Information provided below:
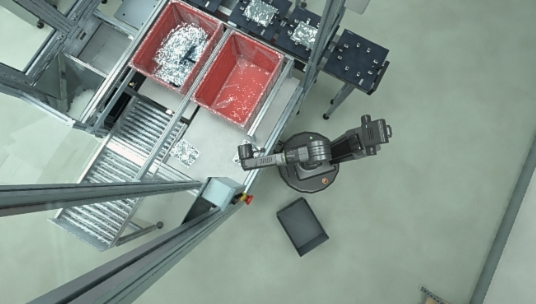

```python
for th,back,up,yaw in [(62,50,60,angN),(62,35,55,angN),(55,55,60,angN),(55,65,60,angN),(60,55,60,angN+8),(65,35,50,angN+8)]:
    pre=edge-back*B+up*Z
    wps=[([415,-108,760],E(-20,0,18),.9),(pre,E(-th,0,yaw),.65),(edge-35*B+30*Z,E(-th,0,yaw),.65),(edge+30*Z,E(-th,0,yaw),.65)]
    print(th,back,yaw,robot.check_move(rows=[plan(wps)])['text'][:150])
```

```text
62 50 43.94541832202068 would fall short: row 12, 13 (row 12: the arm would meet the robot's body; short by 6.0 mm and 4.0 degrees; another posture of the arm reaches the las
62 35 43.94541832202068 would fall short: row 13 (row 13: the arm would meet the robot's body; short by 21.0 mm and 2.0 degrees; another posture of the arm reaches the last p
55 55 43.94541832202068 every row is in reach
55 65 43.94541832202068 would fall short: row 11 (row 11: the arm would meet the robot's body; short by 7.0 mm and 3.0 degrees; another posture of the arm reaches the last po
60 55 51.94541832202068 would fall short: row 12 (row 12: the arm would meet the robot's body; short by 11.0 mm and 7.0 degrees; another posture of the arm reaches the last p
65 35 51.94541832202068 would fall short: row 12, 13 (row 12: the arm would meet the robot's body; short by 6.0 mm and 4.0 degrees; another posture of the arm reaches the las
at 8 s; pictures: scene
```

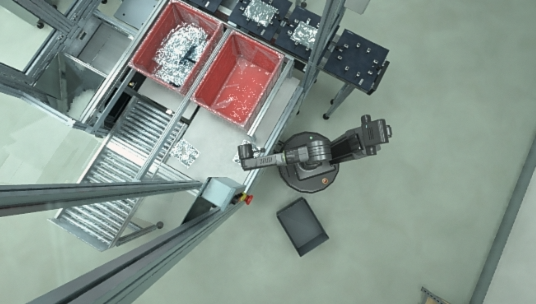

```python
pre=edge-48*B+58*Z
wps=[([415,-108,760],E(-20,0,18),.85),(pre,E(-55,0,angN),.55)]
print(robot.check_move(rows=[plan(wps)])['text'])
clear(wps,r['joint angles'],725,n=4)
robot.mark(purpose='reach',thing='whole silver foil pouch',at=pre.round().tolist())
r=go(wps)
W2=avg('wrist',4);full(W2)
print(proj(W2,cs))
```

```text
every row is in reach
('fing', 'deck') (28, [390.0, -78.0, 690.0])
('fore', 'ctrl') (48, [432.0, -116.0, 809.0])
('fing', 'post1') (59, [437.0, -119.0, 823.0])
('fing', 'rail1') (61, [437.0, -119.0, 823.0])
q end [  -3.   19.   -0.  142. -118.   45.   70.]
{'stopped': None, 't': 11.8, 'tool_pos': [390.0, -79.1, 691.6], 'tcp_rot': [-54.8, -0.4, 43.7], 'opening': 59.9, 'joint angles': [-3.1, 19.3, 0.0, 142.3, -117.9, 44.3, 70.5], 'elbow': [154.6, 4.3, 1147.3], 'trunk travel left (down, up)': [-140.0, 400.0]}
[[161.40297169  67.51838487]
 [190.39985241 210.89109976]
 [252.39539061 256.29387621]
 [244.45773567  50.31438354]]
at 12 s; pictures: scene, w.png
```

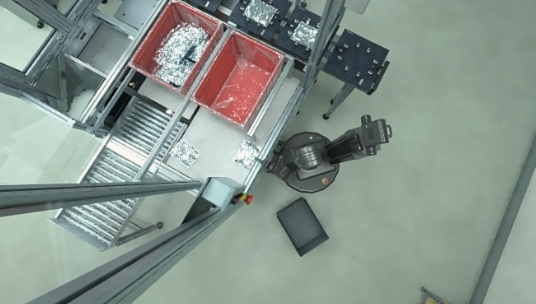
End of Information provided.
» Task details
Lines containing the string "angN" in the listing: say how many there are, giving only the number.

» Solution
2